Cleavage of olefinic double bonds by mediated anodic oxidation

• Published in: Electrochimica acta Vol. 48; no. 5; pp. 489 - 495
• Main Author: BAUMER, U
• Format: Journal Article
• Language: English
• Published: Oxford Elsevier Ltd 15.01.2003; Elsevier
• Subjects: Alkenes; C,C-double bond cleavage; Chemistry; Electrochemistry; Exact sciences and technology; General and physical chemistry; Kinetics and mechanism of reactions; Mediated anodic oxidation; Periodate/ruthenium trichloride; C,C-double bond cleavage; Alkenes; Periodate/ruthenium trichloride; Mediated anodic oxidation; Mixed catalyst; Alkali metal Compounds; Platinoid Compounds; Catalytic reaction; Catalyst selectivity; Transition metal Compounds; Ruthenium chloride; Experimental study; Scission; Sodium Periodates; Alkene; Anodizing; Reaction mechanism; Electrochemical reaction; Catalyst activity; Degradation product
• ISSN: 0013-4686; 1873-3859
• DOI: 10.1016/S0013-4686(02)00715-6

Seven alkenes, e.g. 1-decene, methyl oleate, cyclododecene, norbornene, are cleaved by indirect anodic oxidation with IO 4 −/RuCl 3 as mediator to carboxylic acids.

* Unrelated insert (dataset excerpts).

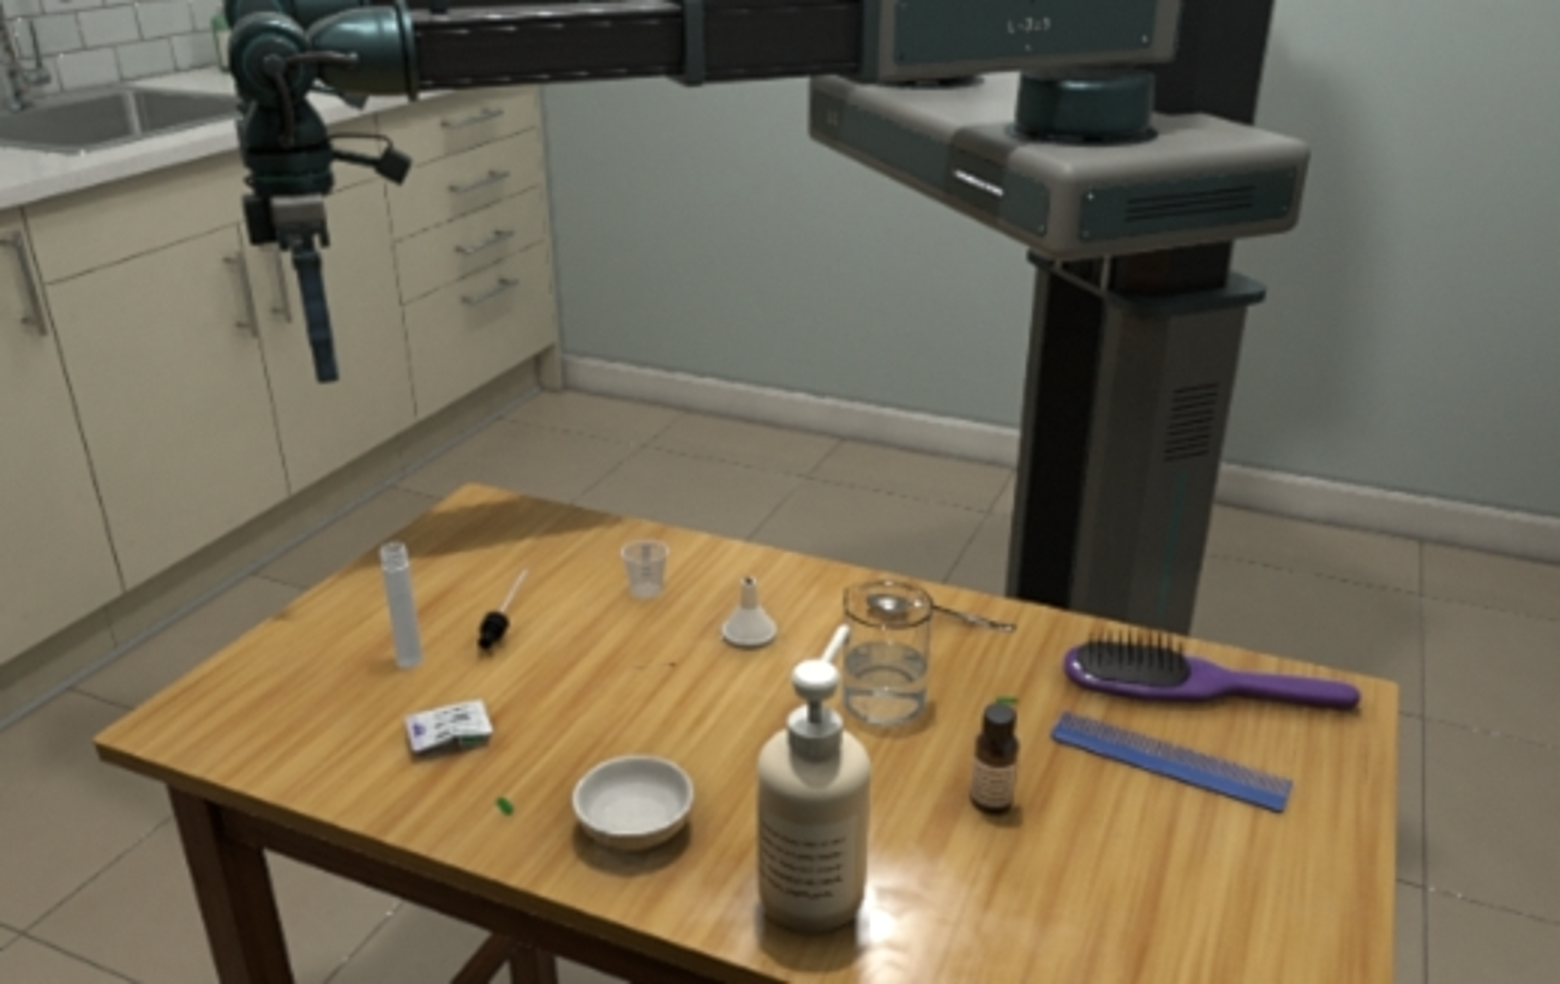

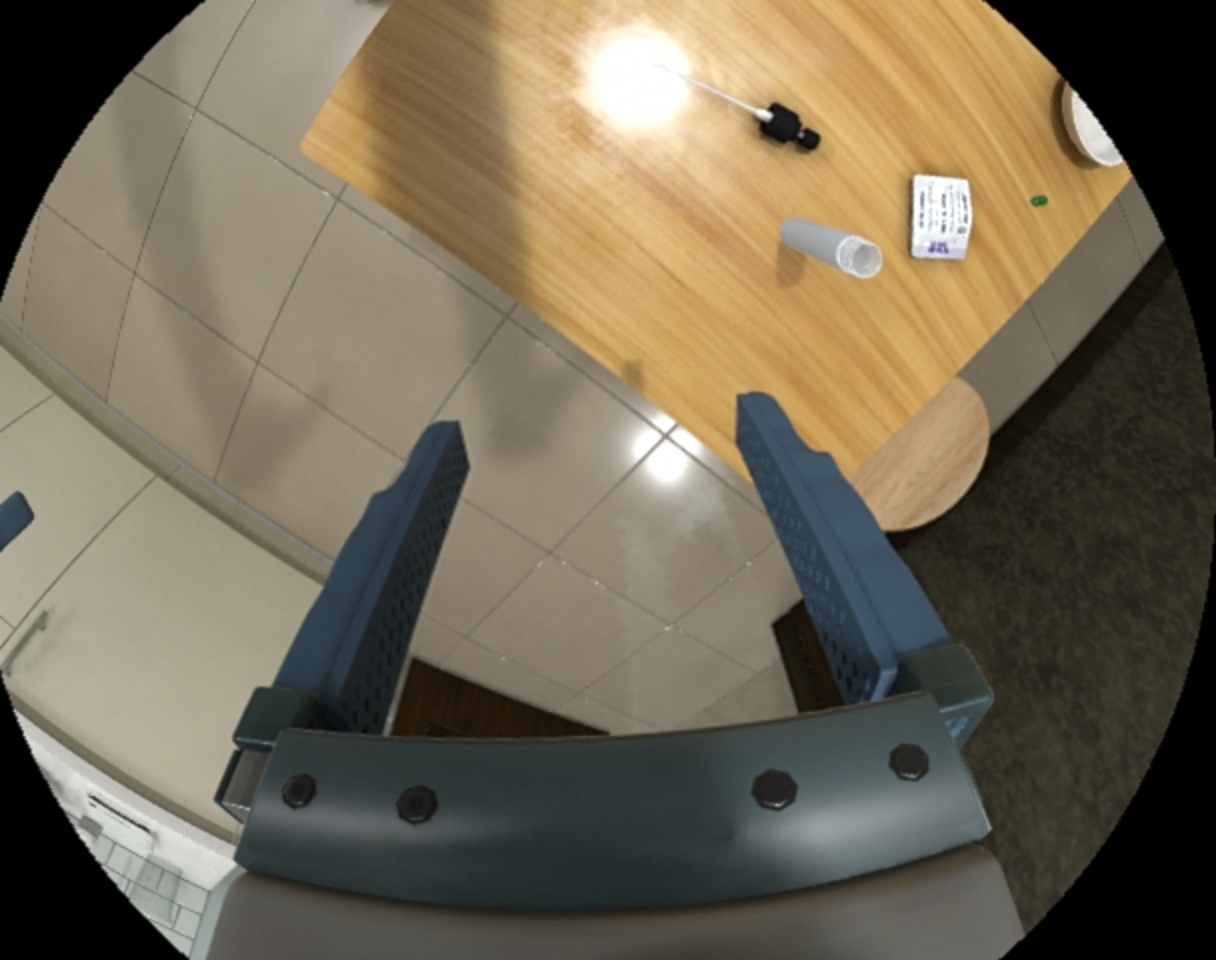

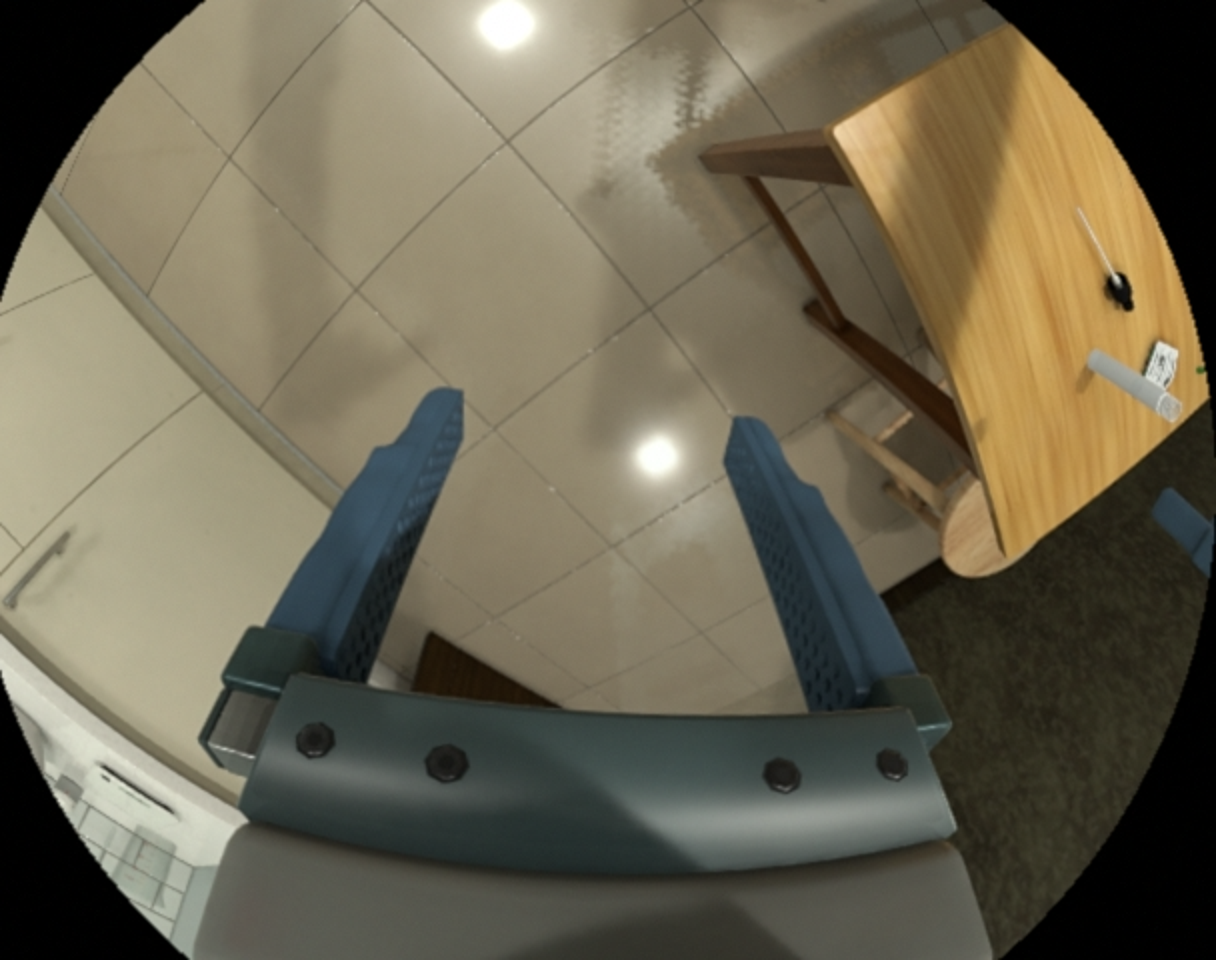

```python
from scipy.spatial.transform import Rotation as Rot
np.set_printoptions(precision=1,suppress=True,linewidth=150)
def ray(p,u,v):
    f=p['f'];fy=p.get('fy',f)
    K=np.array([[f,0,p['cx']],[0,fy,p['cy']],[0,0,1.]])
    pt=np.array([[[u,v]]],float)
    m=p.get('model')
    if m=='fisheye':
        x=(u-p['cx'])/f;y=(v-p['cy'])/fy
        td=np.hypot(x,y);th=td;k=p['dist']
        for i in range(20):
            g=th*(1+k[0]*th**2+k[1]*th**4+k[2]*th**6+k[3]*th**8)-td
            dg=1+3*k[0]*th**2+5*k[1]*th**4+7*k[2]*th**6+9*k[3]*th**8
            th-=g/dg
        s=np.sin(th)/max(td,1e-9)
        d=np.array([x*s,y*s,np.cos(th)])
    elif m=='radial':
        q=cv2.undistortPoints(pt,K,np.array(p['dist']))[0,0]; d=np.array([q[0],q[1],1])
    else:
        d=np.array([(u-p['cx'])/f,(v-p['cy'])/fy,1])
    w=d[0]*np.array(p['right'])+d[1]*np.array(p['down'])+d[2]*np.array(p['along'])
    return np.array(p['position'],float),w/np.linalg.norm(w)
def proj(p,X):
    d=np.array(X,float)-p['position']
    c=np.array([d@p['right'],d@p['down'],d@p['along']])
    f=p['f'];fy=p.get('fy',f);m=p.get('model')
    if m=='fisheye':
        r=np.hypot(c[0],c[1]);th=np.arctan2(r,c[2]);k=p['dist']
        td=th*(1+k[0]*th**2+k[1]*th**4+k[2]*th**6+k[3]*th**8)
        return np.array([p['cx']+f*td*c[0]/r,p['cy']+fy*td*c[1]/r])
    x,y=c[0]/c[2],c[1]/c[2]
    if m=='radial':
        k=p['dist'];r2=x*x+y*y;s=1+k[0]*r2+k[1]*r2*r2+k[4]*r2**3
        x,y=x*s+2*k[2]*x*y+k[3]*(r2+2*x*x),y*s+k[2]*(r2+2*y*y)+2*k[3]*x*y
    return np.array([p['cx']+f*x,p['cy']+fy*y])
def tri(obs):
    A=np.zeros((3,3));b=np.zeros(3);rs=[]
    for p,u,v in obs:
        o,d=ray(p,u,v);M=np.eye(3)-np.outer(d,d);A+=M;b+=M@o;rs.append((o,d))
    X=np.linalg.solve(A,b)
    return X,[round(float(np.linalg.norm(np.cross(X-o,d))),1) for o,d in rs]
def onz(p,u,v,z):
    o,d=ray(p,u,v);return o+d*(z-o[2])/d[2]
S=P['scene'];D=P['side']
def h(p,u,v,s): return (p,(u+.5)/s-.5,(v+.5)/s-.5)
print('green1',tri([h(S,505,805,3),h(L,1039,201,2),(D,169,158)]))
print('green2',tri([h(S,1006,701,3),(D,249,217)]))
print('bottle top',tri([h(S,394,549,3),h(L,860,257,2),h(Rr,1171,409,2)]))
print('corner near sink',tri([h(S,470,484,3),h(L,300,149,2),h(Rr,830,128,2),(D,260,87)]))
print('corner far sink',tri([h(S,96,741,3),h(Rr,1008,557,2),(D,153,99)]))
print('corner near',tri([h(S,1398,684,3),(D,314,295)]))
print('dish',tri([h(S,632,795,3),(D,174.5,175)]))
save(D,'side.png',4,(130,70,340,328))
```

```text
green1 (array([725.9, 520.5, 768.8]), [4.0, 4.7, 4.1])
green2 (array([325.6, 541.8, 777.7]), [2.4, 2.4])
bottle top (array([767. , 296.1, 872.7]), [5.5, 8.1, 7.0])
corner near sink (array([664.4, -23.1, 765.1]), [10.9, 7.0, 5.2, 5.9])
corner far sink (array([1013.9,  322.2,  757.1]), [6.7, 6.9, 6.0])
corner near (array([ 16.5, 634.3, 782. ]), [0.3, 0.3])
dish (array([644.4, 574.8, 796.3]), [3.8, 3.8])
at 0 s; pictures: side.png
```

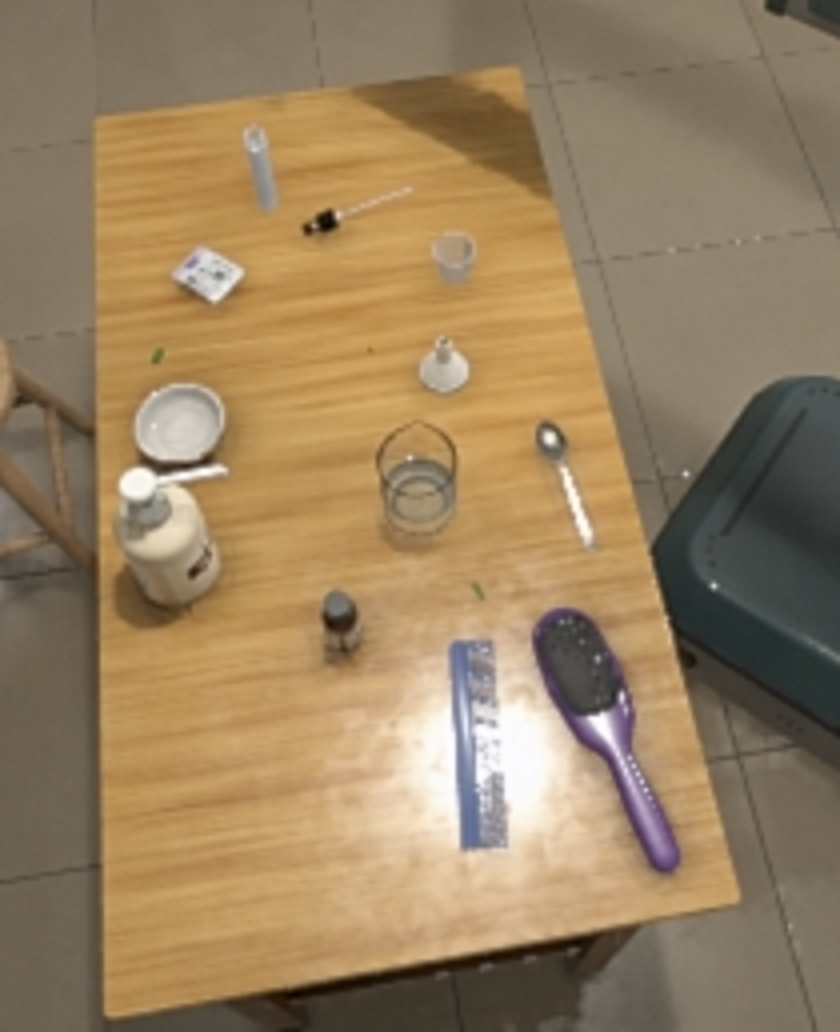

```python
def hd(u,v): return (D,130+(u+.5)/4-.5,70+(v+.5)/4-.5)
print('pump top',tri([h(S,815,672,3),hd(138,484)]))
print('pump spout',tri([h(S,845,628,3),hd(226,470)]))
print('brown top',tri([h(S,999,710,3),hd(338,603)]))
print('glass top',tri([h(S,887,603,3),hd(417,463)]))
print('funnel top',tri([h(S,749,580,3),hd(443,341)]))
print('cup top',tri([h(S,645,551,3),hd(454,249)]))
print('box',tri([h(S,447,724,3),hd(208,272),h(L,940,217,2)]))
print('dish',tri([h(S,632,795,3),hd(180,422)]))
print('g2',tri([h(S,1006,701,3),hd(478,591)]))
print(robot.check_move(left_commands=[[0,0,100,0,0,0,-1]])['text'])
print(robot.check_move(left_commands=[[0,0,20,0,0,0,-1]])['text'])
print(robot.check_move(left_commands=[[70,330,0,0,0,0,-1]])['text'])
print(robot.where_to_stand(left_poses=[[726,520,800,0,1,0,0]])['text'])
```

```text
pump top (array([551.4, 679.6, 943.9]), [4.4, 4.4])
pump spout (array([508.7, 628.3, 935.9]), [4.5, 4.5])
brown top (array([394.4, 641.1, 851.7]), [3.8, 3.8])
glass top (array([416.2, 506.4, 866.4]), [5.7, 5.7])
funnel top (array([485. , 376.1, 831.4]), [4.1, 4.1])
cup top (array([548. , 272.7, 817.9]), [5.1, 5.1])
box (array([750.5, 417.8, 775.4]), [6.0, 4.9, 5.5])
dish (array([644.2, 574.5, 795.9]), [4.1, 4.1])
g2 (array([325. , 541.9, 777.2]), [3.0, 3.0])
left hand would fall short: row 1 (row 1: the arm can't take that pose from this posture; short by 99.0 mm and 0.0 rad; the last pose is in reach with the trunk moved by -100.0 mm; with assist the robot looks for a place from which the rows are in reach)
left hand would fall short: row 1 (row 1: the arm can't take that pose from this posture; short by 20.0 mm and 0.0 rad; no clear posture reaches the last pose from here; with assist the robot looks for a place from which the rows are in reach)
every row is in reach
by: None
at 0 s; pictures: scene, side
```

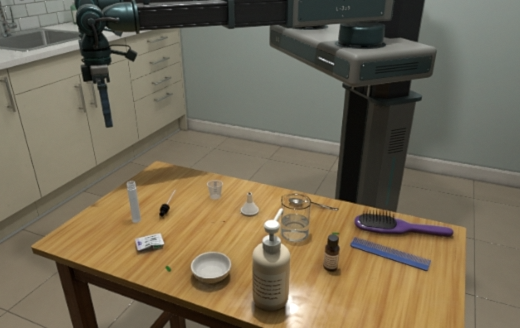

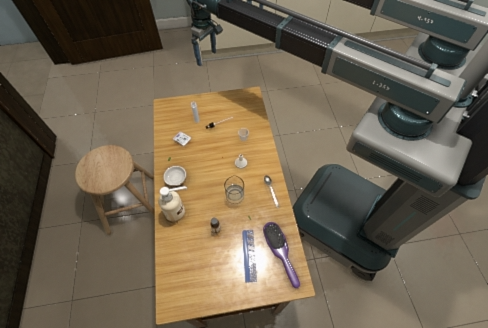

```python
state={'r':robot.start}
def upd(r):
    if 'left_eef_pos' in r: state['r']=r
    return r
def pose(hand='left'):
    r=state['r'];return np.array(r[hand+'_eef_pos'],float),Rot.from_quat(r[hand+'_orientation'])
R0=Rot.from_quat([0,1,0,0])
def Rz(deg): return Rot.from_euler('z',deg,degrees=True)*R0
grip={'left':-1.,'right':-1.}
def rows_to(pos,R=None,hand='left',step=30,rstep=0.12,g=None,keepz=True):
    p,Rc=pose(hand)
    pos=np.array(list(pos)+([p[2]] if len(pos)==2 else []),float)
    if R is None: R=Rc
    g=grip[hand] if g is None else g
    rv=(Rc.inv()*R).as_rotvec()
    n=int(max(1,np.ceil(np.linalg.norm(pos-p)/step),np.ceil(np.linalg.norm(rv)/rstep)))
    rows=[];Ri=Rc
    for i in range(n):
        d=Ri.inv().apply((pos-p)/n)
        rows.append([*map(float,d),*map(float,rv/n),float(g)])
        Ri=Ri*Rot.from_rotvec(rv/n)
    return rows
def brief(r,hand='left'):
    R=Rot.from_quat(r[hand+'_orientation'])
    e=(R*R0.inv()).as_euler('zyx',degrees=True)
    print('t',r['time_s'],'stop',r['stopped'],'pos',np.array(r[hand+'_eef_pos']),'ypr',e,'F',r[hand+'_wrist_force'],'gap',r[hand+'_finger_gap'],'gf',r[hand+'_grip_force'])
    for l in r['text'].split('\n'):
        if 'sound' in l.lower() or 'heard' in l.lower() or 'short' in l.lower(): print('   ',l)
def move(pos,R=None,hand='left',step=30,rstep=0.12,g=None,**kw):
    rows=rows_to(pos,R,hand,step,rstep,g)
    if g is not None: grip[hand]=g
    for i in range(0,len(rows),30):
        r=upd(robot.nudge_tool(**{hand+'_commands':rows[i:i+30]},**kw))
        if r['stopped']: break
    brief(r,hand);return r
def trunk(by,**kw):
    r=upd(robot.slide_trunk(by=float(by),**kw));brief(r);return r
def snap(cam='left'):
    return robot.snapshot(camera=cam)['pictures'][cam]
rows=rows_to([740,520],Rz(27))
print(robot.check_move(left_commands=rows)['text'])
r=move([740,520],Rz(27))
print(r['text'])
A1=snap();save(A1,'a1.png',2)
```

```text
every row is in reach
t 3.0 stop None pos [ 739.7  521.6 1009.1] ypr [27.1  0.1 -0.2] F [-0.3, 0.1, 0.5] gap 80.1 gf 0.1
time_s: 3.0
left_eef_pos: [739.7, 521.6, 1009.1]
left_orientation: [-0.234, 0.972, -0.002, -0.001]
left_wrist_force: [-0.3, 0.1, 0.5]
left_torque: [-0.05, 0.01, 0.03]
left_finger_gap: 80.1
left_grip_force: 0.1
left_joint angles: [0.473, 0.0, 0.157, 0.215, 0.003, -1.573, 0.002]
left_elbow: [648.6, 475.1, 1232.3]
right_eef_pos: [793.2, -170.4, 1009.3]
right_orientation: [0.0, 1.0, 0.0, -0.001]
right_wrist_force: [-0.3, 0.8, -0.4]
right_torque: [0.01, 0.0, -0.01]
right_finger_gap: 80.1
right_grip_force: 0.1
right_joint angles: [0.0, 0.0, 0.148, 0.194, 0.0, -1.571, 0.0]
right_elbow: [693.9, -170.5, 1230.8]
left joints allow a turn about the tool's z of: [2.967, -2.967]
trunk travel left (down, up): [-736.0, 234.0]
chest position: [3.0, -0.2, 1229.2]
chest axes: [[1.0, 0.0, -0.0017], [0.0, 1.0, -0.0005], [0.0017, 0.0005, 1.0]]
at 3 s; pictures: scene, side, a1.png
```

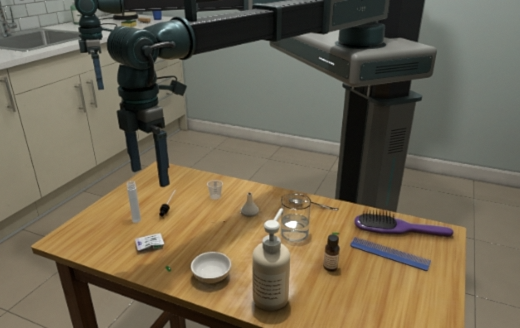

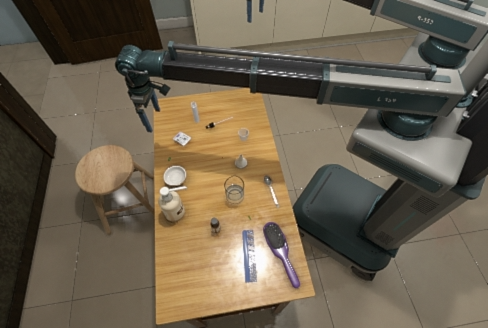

The best performance was achieved with two alternative ex cell-methods. Periodate is regenerated from iodate in a divided cell at a PbO 2/Ti-anode. In the chemical reactor alkene and the produced carboxylic acid are immobilized in a chromatography column on Chromosorb W and oxidized with IO 4 −/RuO 4 in CH 3CN/water. In the alternative version the alkene is oxidized in an emulsion generated by sonication and the organic phase is retained in the reactor by a separator. Acids and diacids are obtained in 61–91% chemical yield and good current yields. The amount of consumed periodate can be reduced to less than 5% of the amount needed for the chemical oxidation. The mediated anodic cleavage of alkenes is altogether an interesting alternative to ozonolysis.